18 mars Lido 20h Soirée Moyens Métrages animée par Anne Steiner, historienne et Vincent Pouplard, cinéaste
Article mis en ligne le 28 février 2022

par Webmestre

1 « Zéro de conduite » de Jean Vigo
France 1933 Fiction 50 minutes
Scénario et montage : Jean Vigo
Musique Maurice Jaubert
Avec : Jean Dasté, Louis Lefebvre, Gilbert Pruchon, Gérard de Bédarieux, Delphin…

Présentation par Joël Magny :
« Zéro de conduite est devenu un film mythique, plus souvent connu que réellement vu. Bien sûr, la personnalité de Vigo, mort à vingt-quatre ans après quatre films, y est pour quelque chose, sans oublier le fait que ce jeune cinéaste turbulent, inflexible et novateur est le fils d’un anarchiste “suicidé” en prison (Miguel Almereyda) alors que Jean Vigo n’avait que douze ans...
Mais plus encore le destin de Zéro de conduite entoure le film d’une aura qui en recouvre les valeurs propres. En 1933, Zéro de conduite fut totalement interdit pour “dénigrement de l’instruction publique” et esprit “anti-français”. Non seulement c’est un phénomène exceptionnel, mais la durée de l’interdiction ne l’est pas moins : le film ne sera “libéré” qu’à la Libération »

Un point de vue sur le film :
« Interdit de sortie tel un mauvais élève, Zéro de conduite n’obtint son visa qu’en 1945 pour faire un carton plein ! Fourmillant de trouvailles, de séquences jubilatoires, de trucages visuels et sonores, le film est impertinent, révolté et insolent. C’est un chahut permanent, une guerre, une évasion. Une œuvre drôle et anticonformiste, à (re)découvrir absolument ! »

Points de vue sur Jean Vigo :
« Tous les cinéastes cherchent le cinéma et le découvrent partiellement Vigo est le cinéma incarné. A voir ses films, on se rend compte qu’il est beaucoup plus qu’un metteur en scène, qu’il n’explore pas une terre étrangère. Il y est né. C’est pourquoi il fait des films comme on respire. Il voit, il rêve, il pense, il écrit, il vit cinéma…
Si le cinéma est un art du sommeil, il n’y a qu’un homme qui ait la clé des songes : Jean Vigo » Henri Langlois Trois cents ans de cinéma

« Il ne se bornait pas à revendiquer la liberté. Par son travail, il réalisait concrètement sa revendication, à la différence des faux révolutionnaires, surréalistes ou extrémistes, il n’exprimait pas la révolte, il la « réalisait ». Vigo était un anarchiste conséquent » Glauco Viazzi, critique de cinéma italien 1960

Présentation d’Anne Steiner :
Sociologue et historienne, elle a travaillé sur la violence politique dans les années 1970 avant de consacrer plusieurs ouvrages au mouvement anarchiste et aux grèves émeutières à la Belle Époque.

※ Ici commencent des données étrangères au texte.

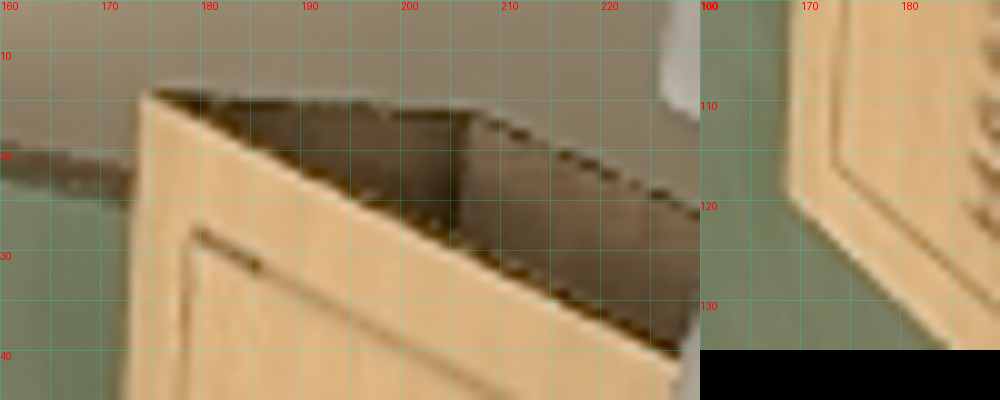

Son dernier ouvrage, "Révolutionnaire et dandy, Vigo dit Almereyda" est une biographie politique d’Eugène Bonaventure Vigo, dit Almereyda, père du cinéaste Jean Vigo.

2 « Pas comme des loups » de Vincent Pouplard
France 2016 Documentaire 59 minutes
Grand Prix aux Écrans documentaires d’Arcueil 2016
Festival Traces de vies, Clermont-Ferrand – Prix Regard Social, 2016

Synopsis
Roman et Sifredi ont à peine 20 ans. Ils sont en mouvement, comme leur identité, entre exclusion et marginalité. Dans des lieux secrets, souterrains, squats, lisières de bois, sous des ciels nuageux ou des néons à faible tension, ils inventent leur vie, leur langage et leurs codes.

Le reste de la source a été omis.